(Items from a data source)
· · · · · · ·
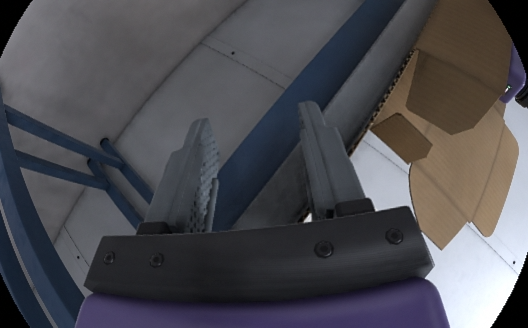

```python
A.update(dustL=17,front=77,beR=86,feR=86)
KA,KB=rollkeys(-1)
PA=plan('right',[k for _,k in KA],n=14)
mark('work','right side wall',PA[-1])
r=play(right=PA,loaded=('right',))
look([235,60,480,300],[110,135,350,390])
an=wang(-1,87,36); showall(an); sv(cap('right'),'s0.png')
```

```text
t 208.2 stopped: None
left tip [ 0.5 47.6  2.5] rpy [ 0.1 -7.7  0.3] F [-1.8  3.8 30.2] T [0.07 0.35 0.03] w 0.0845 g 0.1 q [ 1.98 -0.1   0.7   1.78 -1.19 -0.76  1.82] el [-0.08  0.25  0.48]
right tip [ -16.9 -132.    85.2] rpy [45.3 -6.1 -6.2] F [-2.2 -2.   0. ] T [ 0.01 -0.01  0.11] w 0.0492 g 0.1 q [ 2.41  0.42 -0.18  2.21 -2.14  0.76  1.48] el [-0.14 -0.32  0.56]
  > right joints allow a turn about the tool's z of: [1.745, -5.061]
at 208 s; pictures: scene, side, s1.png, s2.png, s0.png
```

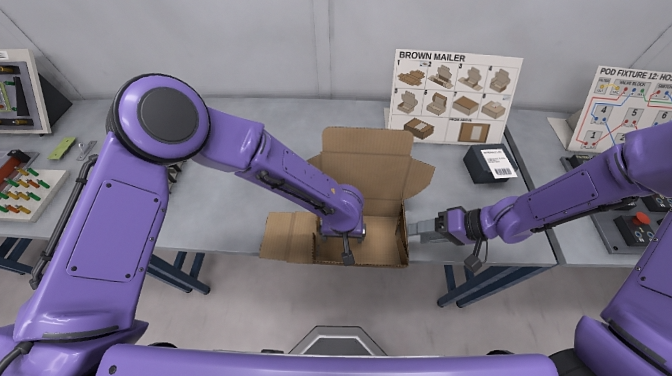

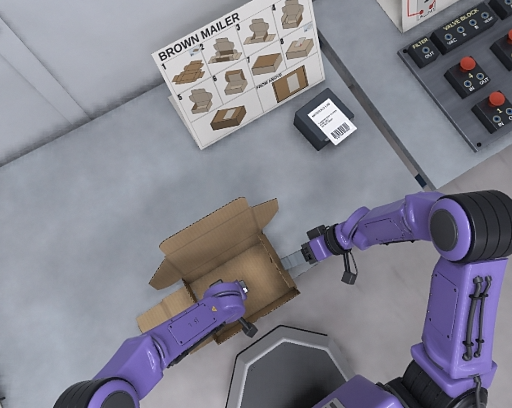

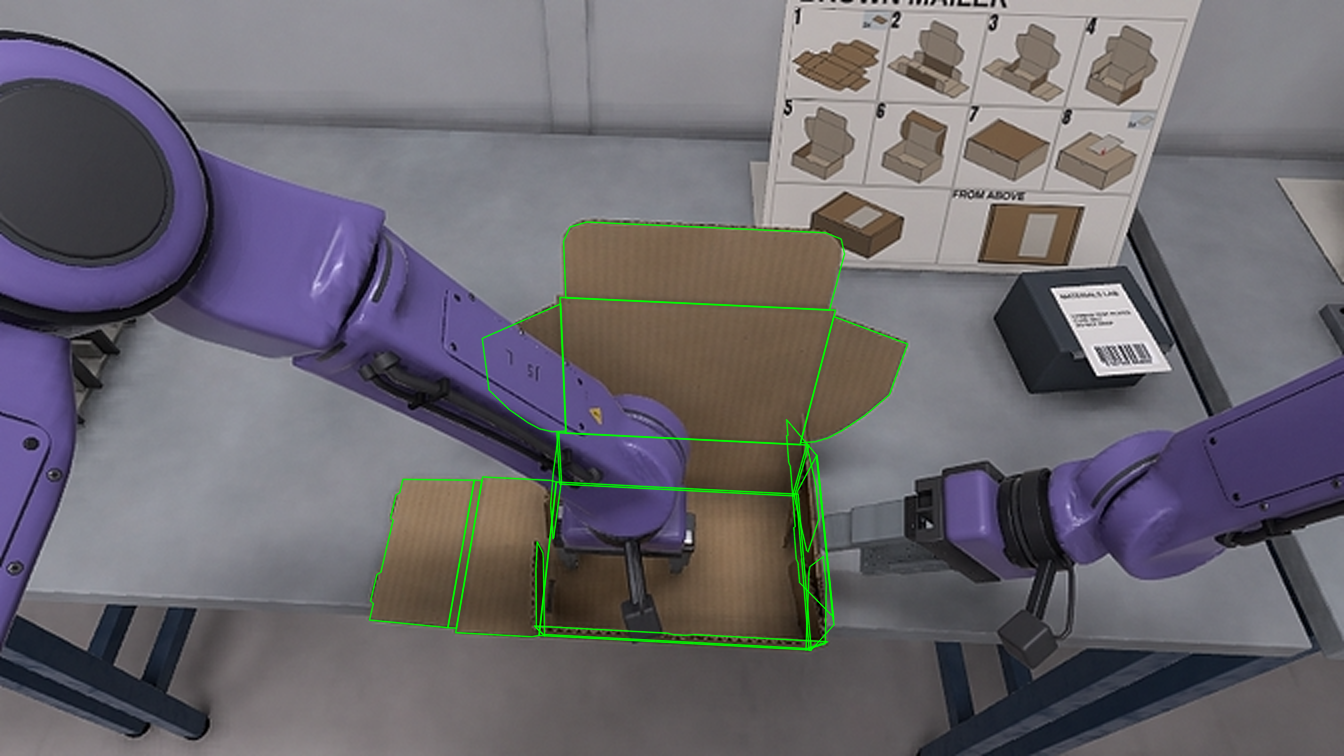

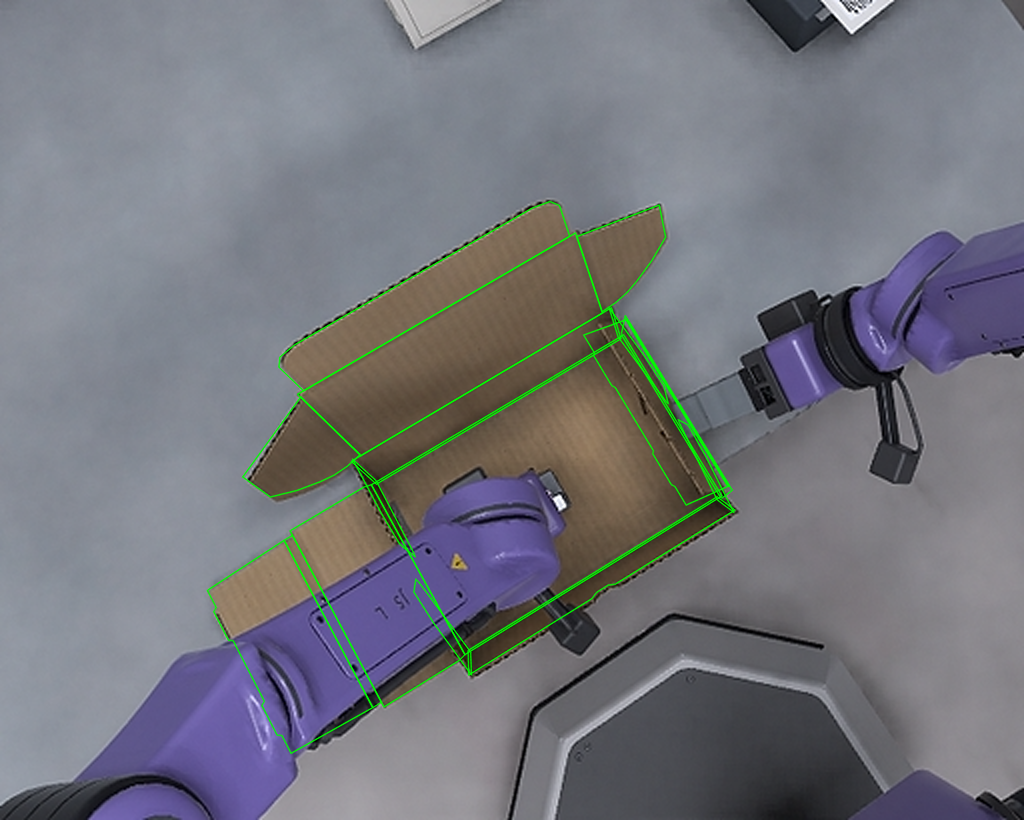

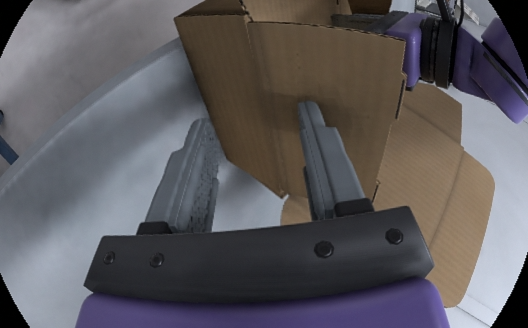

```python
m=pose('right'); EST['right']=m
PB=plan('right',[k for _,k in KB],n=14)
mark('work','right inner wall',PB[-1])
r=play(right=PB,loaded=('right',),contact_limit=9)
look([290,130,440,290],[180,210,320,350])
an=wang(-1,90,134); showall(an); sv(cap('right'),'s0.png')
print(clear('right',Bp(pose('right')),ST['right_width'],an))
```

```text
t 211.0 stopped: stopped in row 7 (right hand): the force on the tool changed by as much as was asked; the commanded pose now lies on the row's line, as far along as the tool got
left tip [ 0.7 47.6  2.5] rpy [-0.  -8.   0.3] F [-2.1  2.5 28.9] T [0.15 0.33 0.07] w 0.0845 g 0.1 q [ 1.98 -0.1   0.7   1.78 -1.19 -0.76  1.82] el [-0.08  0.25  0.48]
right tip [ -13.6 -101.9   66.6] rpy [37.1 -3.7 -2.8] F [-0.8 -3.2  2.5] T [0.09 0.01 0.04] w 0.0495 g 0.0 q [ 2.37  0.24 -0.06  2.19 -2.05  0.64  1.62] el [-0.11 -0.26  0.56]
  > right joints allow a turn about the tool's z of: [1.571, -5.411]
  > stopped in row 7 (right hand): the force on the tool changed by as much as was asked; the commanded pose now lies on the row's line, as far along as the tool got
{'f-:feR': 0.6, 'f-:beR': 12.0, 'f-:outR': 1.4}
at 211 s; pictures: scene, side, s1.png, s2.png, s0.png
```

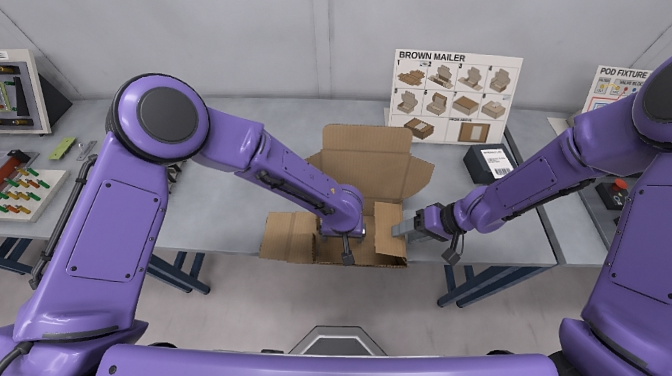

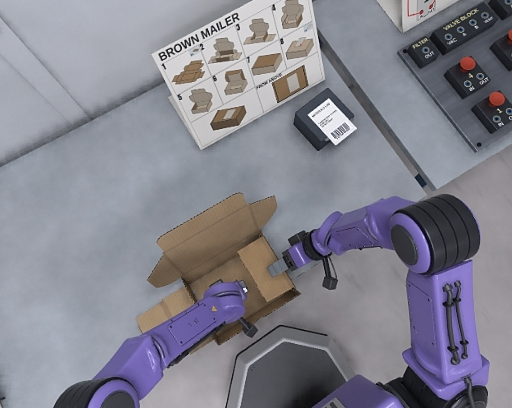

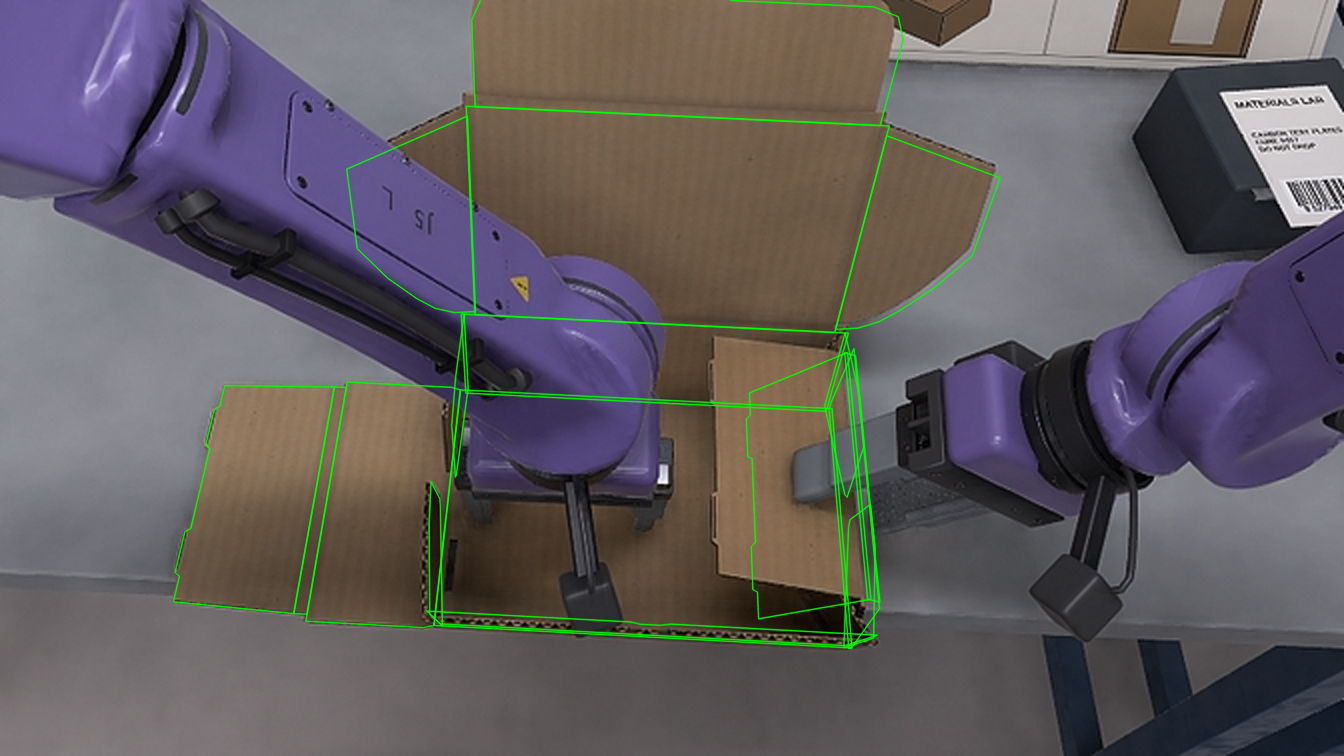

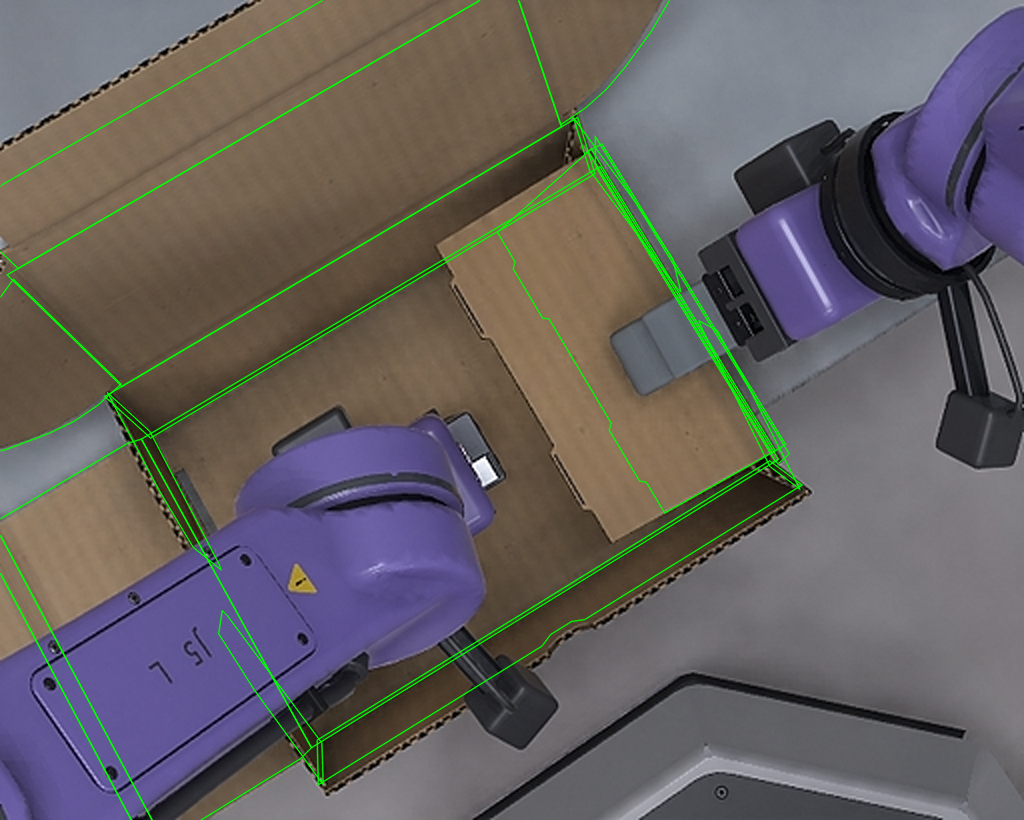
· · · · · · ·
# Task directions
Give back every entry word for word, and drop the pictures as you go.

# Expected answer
```python
A.update(dustL=17,front=77,beR=86,feR=86)
KA,KB=rollkeys(-1)
PA=plan('right',[k for _,k in KA],n=14)
mark('work','right side wall',PA[-1])
r=play(right=PA,loaded=('right',))
look([235,60,480,300],[110,135,350,390])
an=wang(-1,87,36); showall(an); sv(cap('right'),'s0.png')
```

```text
t 208.2 stopped: None
left tip [ 0.5 47.6  2.5] rpy [ 0.1 -7.7  0.3] F [-1.8  3.8 30.2] T [0.07 0.35 0.03] w 0.0845 g 0.1 q [ 1.98 -0.1   0.7   1.78 -1.19 -0.76  1.82] el [-0.08  0.25  0.48]
right tip [ -16.9 -132.    85.2] rpy [45.3 -6.1 -6.2] F [-2.2 -2.   0. ] T [ 0.01 -0.01  0.11] w 0.0492 g 0.1 q [ 2.41  0.42 -0.18  2.21 -2.14  0.76  1.48] el [-0.14 -0.32  0.56]
  > right joints allow a turn about the tool's z of: [1.745, -5.061]
at 208 s; pictures: scene, side, s1.png, s2.png, s0.png
```






```python
m=pose('right'); EST['right']=m
PB=plan('right',[k for _,k in KB],n=14)
mark('work','right inner wall',PB[-1])
r=play(right=PB,loaded=('right',),contact_limit=9)
look([290,130,440,290],[180,210,320,350])
an=wang(-1,90,134); showall(an); sv(cap('right'),'s0.png')
print(clear('right',Bp(pose('right')),ST['right_width'],an))
```

```text
t 211.0 stopped: stopped in row 7 (right hand): the force on the tool changed by as much as was asked; the commanded pose now lies on the row's line, as far along as the tool got
left tip [ 0.7 47.6  2.5] rpy [-0.  -8.   0.3] F [-2.1  2.5 28.9] T [0.15 0.33 0.07] w 0.0845 g 0.1 q [ 1.98 -0.1   0.7   1.78 -1.19 -0.76  1.82] el [-0.08  0.25  0.48]
right tip [ -13.6 -101.9   66.6] rpy [37.1 -3.7 -2.8] F [-0.8 -3.2  2.5] T [0.09 0.01 0.04] w 0.0495 g 0.0 q [ 2.37  0.24 -0.06  2.19 -2.05  0.64  1.62] el [-0.11 -0.26  0.56]
  > right joints allow a turn about the tool's z of: [1.571, -5.411]
  > stopped in row 7 (right hand): the force on the tool changed by as much as was asked; the commanded pose now lies on the row's line, as far along as the tool got
{'f-:feR': 0.6, 'f-:beR': 12.0, 'f-:outR': 1.4}
at 211 s; pictures: scene, side, s1.png, s2.png, s0.png
```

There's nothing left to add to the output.